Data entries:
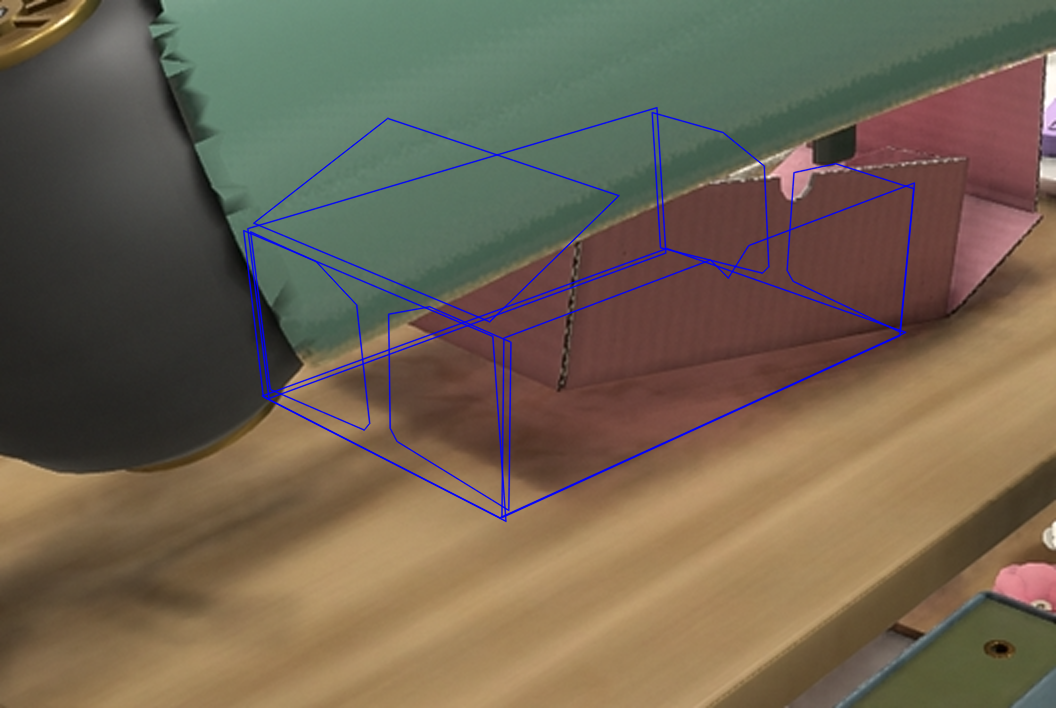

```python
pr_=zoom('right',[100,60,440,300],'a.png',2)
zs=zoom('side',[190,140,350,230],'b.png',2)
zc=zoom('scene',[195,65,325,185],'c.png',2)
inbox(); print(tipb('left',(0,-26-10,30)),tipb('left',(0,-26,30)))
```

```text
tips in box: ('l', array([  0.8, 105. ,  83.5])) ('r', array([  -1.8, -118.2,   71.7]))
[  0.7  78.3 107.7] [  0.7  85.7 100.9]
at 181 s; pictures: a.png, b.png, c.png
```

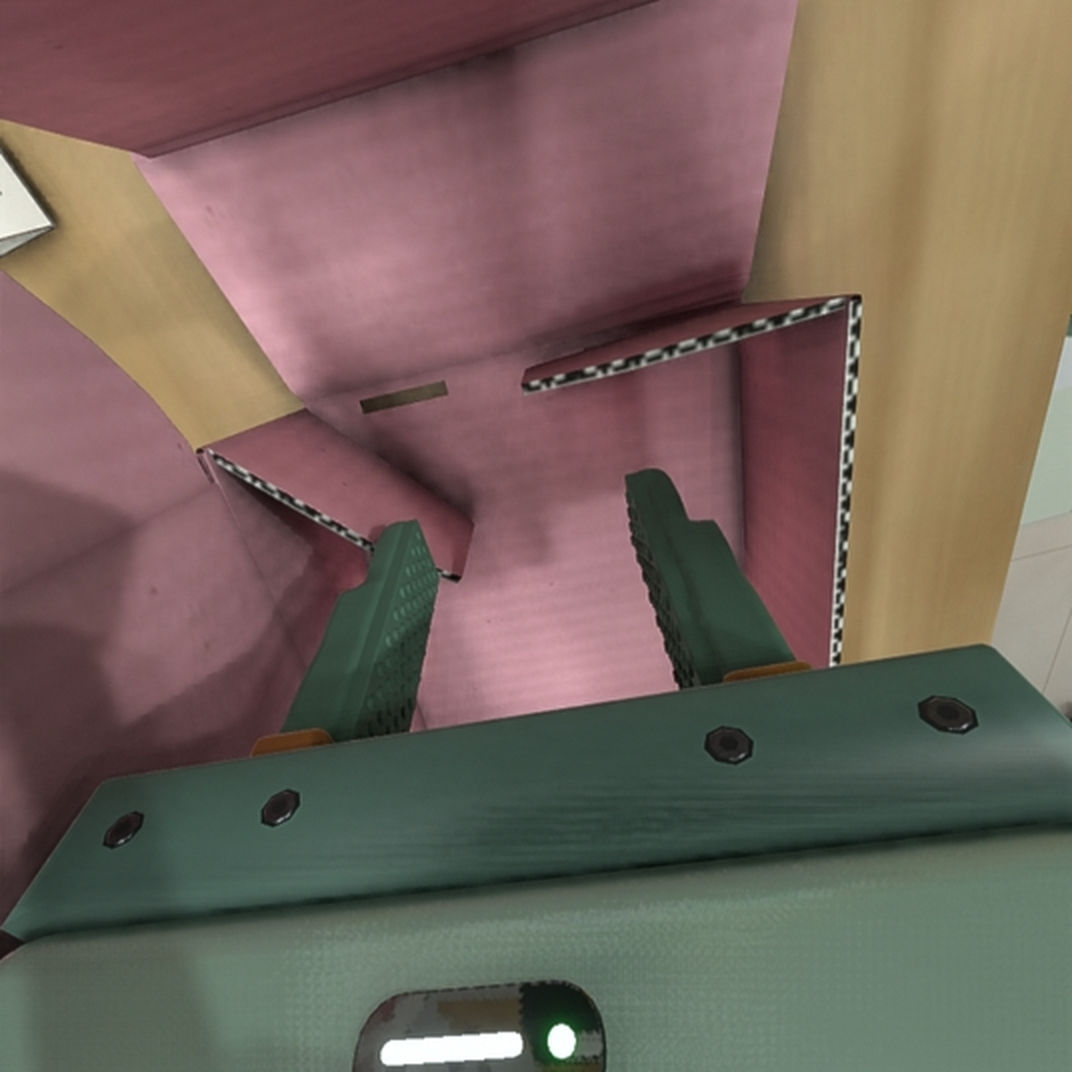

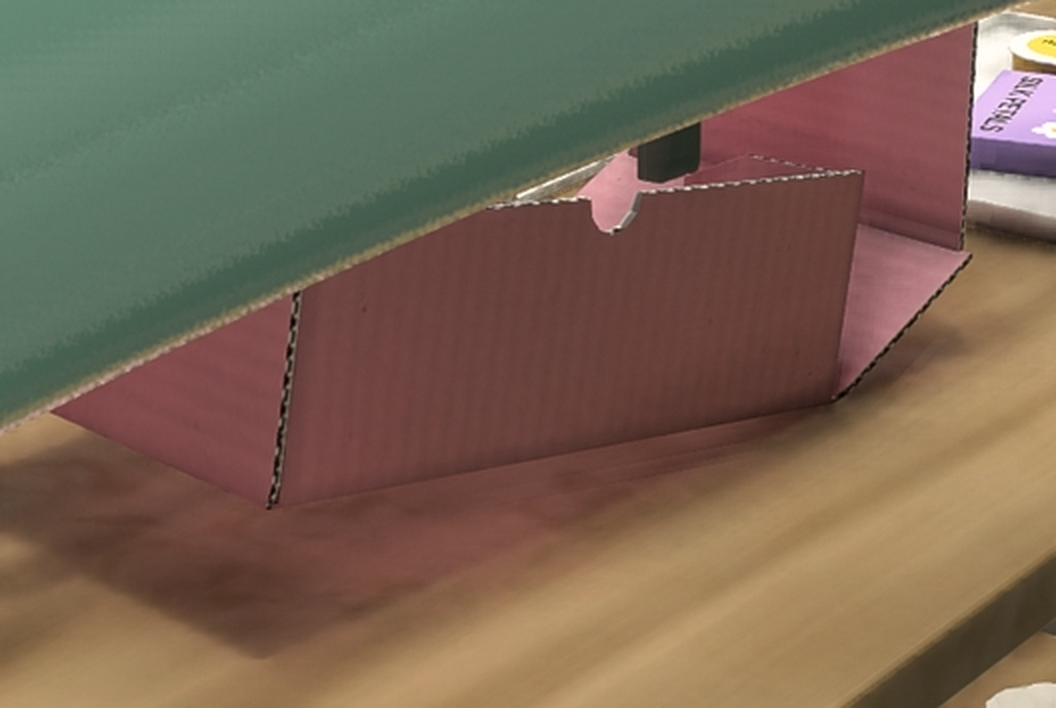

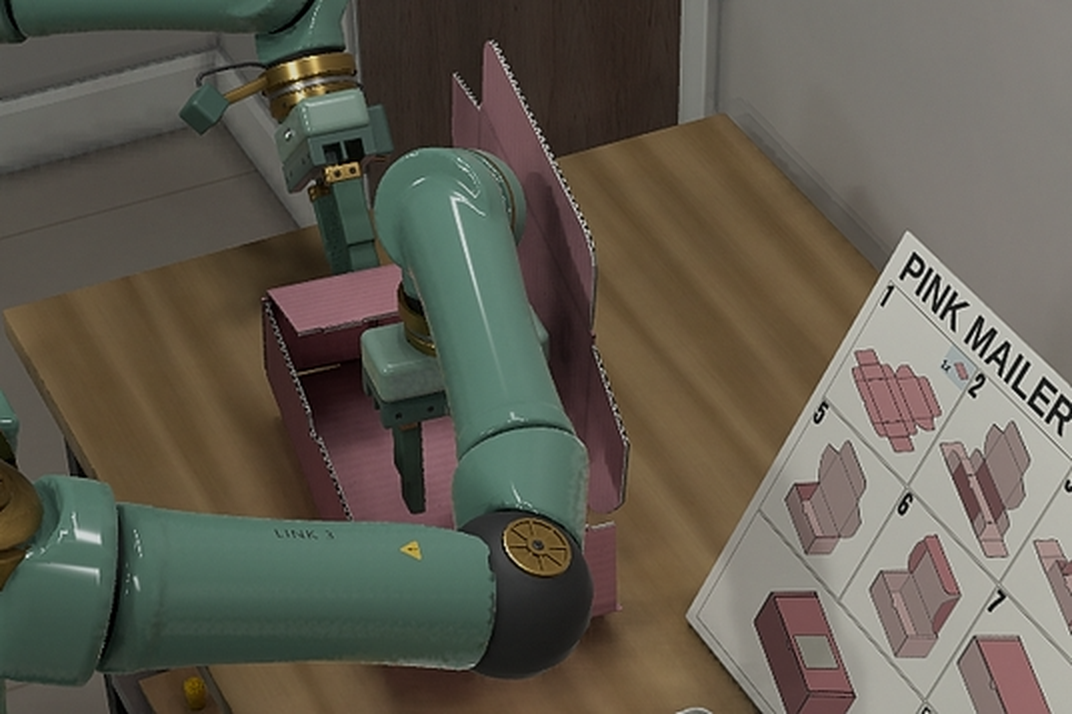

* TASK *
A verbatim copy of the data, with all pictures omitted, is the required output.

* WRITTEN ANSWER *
```python
pr_=zoom('right',[100,60,440,300],'a.png',2)
zs=zoom('side',[190,140,350,230],'b.png',2)
zc=zoom('scene',[195,65,325,185],'c.png',2)
inbox(); print(tipb('left',(0,-26-10,30)),tipb('left',(0,-26,30)))
```

```text
tips in box: ('l', array([  0.8, 105. ,  83.5])) ('r', array([  -1.8, -118.2,   71.7]))
[  0.7  78.3 107.7] [  0.7  85.7 100.9]
at 181 s; pictures: a.png, b.png, c.png
```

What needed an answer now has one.